Saffron onset times in the published literature vary widely. Refer to the citations on the main Saffron entry for compound-specific pharmacokinetic data.

Food effect: Taking with food slows absorption but improves tolerance. Onset shifts 30–60 minutes later than empty-stomach dosing.

Half-life and dosing frequency

Half-life is not characterised in our dataset.

Acute vs. chronic effect

Some nootropics work the first time you take them (Saffron may or may not). Others — adaptogens, racetams, and most botanicals targeting BDNF or NGF pathways — require 2–4 weeks of daily dosing before the full effect emerges.
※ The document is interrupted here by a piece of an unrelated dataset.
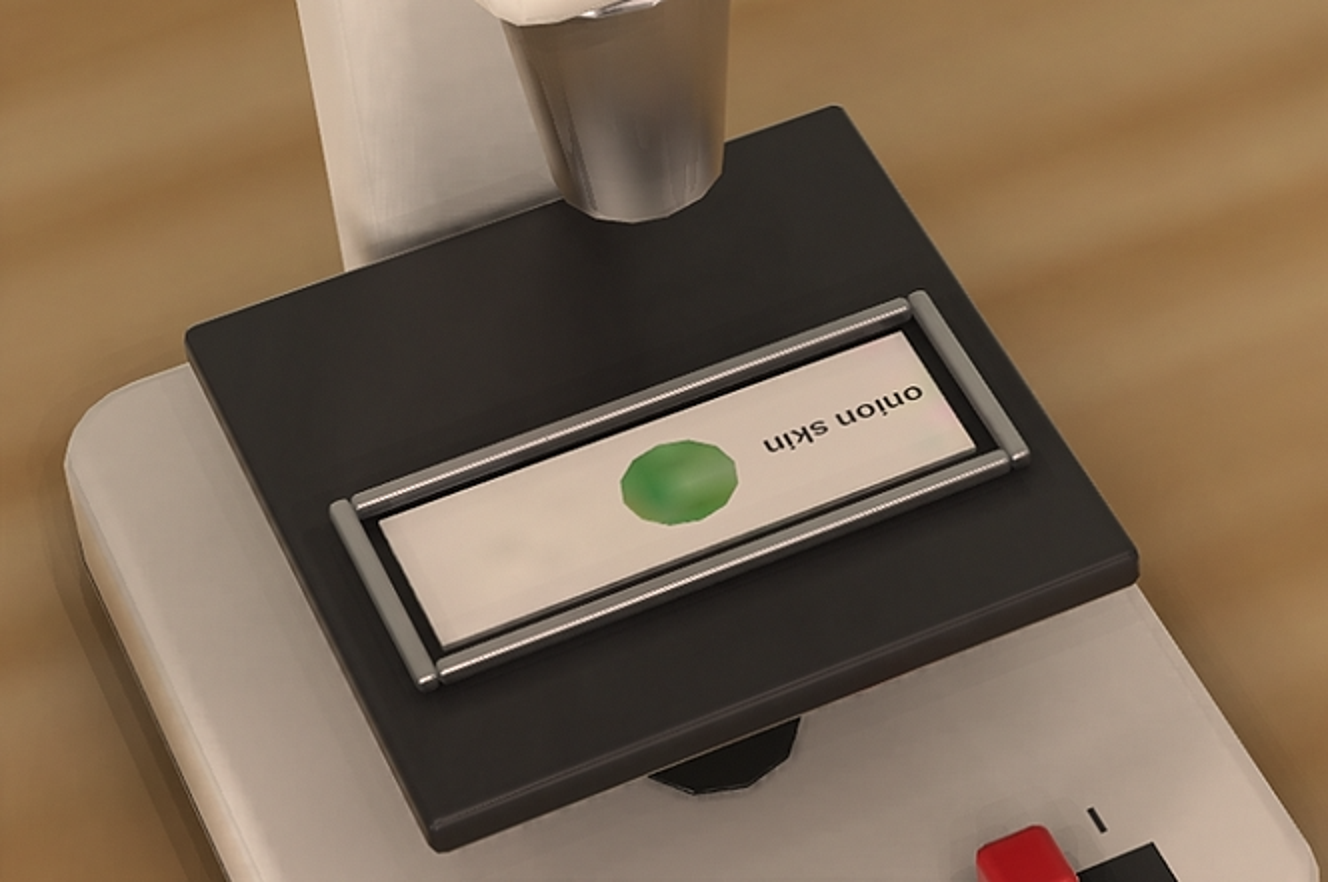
If you don’t feel anything after a single dose and the compound is in the chronic-effect category, that is normal — extend the trial to 2–4 weeks before evaluating. If it is in the acute category and you feel nothing, consider dose, vendor sourcing, or whether the compound matches your goal.

Protocol note from the Saffron entry

Standardize to ≥0.4% safranal.

Mechanism, safety, and citations for Saffron are on the main reference page — see Saffron. For full dose protocol see Saffron dosage. To check for stack-level pharmacokinetic conflicts, use the interaction checker.

Onset and pharmacokinetic data reflect the published literature for healthy adults at typical doses. Individual variation in absorption, metabolism (CYP genotype), and gut transit can shift onset by ±50%. This page is informational and not medical advice. See our full disclaimer.